Friday, March 18, 2011

Making decisions

For those who believe in absolutes, the answers are always easy.  If, for example, you don't believe in the death penalty, then it is easy to say that never, regardless of the question of guilt, regardless of the severity of the crime(s), the death penalty is never "right."

That specific choice is actually rather simple, but only because there are viable options to be utilized.  Saying "no death penalty" doesn't mean you have to say "no punishment."

Other situations are different, with less clear-cut results.  Although I don't wish to discuss the "right to life" directly, there are nuances in that stance.  It is easy to say "no" to an abortion, but not all abortions are equal.  Yes, they have the same result for the unborn, but their case can be radically different, at least from a societal perspective.  Do we force a woman who has been raped to give birth?  Clearly that's much different than a woman who simply made bad choices.  Do we force a woman to continue a pregnancy, knowing that it likely will end in her death, and quite likely the death of the unborn too?  Again, decisions based purely upon an absolute runs up against reality.

On Thursday we saw that very discussion played out at the United Nations.  The Security Council debated what to do with Libya.  There are a number of "facts" which we can probably agree upon, namely that the existing regime is employing the military (a catch-all term including police and whatever else there is) to crush a rebellion.  The existing regime has denied all sorts of actions which we have seen on the nightly news.  The leader and his proteges have openly lied so much that we probably doubt anything he says, even if we likely believe him when he said he'll send his troops house to house to kill the rebels.  THAT we likely believe.

So, the Security Council debated, and in the end decided to act.  The vote was 10 to 0,with five abstentions.  Two of those five, Russia and China have veto power, but chose not to invoke it.  They both believe that intervening in other countries is wrong, but largely because they fear that very action in their own lands.  The most interesting abstention is Germany.

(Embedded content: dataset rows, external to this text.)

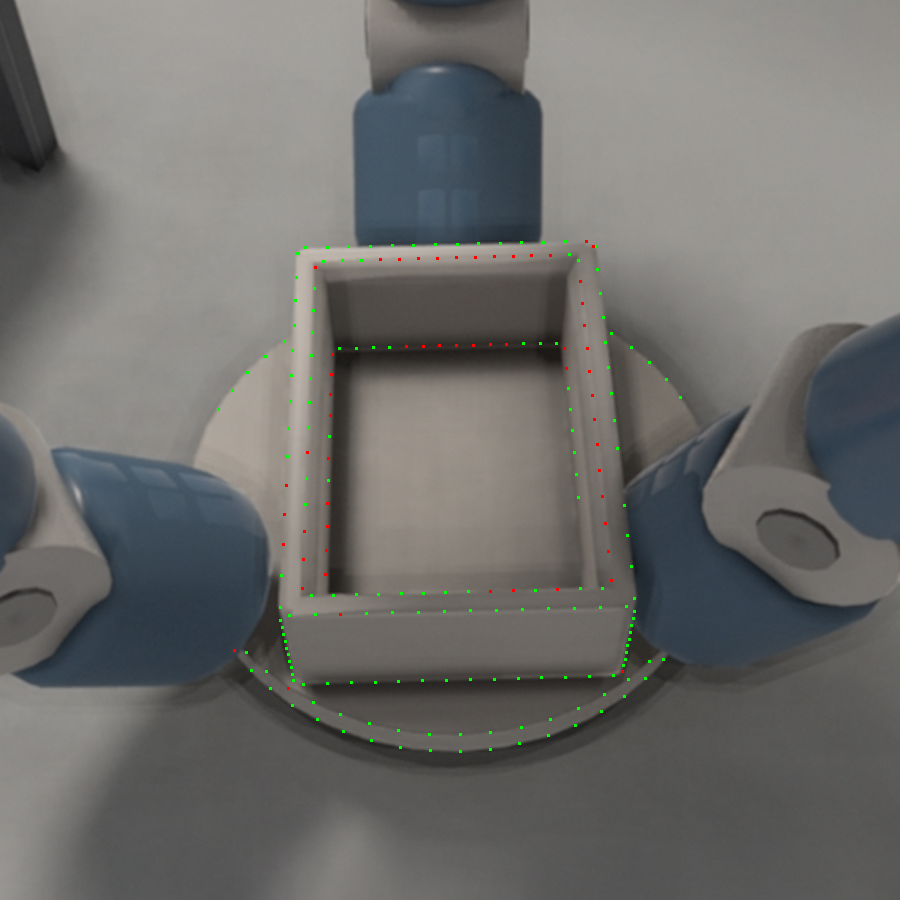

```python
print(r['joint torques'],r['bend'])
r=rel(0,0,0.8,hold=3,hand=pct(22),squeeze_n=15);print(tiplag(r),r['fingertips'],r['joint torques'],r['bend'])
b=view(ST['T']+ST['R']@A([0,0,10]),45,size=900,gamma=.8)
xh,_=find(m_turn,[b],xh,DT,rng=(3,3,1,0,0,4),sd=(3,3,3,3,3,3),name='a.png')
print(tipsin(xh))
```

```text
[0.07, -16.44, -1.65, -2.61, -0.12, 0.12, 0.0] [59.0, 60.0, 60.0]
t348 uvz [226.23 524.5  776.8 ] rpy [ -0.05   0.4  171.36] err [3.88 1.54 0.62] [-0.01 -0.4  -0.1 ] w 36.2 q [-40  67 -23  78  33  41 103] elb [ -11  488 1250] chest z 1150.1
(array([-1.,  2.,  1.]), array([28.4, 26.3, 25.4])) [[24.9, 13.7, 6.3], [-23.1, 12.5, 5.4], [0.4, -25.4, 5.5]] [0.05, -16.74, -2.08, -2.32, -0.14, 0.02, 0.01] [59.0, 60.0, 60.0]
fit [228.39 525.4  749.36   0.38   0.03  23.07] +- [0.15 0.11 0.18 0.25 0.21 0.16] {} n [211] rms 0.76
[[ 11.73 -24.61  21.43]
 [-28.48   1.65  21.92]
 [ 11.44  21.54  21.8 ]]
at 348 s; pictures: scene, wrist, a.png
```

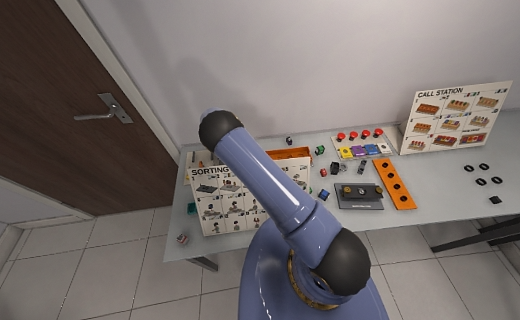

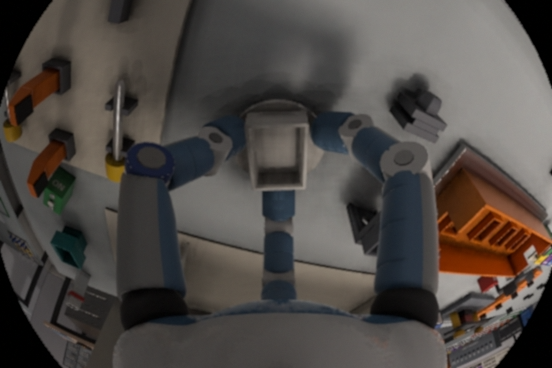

If we were to look at humanitarian disasters in the last 100 years or so, one that stands out would be Hitler's Germany.  The world stood by, content to believe it was an internal matter for Germans, and in many ways it was.  However, before the shooting war began it was obviously much more than that.  The German people know all too well what can happen, and they've created laws for themselves to both remind them and to prevent any replay.  60 years later, those may be a bit of overkill, but I applaud their dedication to the cause.

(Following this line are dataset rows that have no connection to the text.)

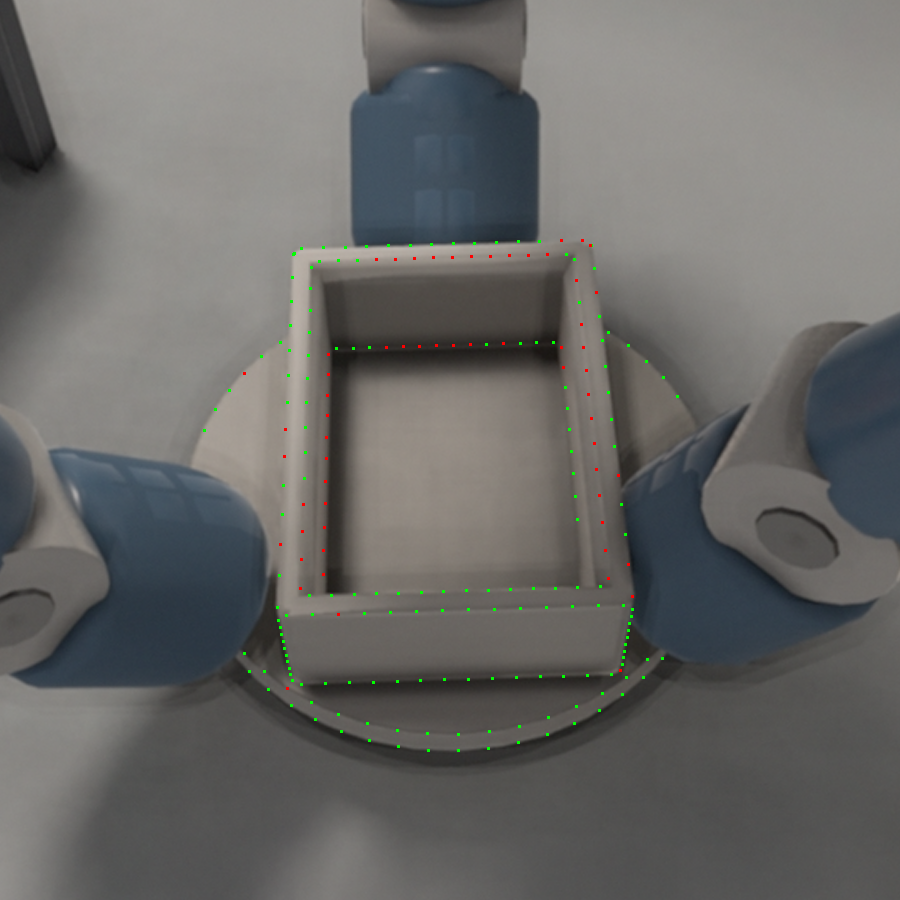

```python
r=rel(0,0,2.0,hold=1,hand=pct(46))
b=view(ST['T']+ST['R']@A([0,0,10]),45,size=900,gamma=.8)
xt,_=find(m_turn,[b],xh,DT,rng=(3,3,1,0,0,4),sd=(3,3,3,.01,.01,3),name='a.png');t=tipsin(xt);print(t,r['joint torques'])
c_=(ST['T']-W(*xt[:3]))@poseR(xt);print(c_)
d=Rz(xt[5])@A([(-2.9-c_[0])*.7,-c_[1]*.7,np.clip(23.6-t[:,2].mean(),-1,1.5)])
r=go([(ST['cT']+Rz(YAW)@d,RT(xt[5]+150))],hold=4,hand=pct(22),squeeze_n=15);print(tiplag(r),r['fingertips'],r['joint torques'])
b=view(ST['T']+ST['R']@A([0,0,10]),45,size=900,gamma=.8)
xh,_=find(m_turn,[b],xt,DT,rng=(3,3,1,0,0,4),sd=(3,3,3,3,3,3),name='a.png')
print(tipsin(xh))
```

They have also more or less forsworn having a military that is built to fight an external war.  They know what happens when, as Churchill put it, the world changes from "jaw-jaw to war-war."  Post war Germany lived with both the knowledge of history and the Cold War threatening to again destroy the country just as the 30 Years War did in 1618.  They would provide the battleground, but little more.

Did the UN act too fast?  Should the world stay out of such matters?  At what point does the "internal situation" in a country become "everybody's concern?"  No one truly knows, and therein lies the problem.  There is no single point on a measuring tool that says "here is the point where things change."

In the end it appears likely that Libya will undergo a change in leadership.  Exactly how that plays out is unclear.  Did too many people have to die to make that happen?  Absolutely, but in a nation where there are no elections and no system in place to alter the government, that's the way things happen.

As Churchill once observed, "Democracy is the worst form of government...except for all the others."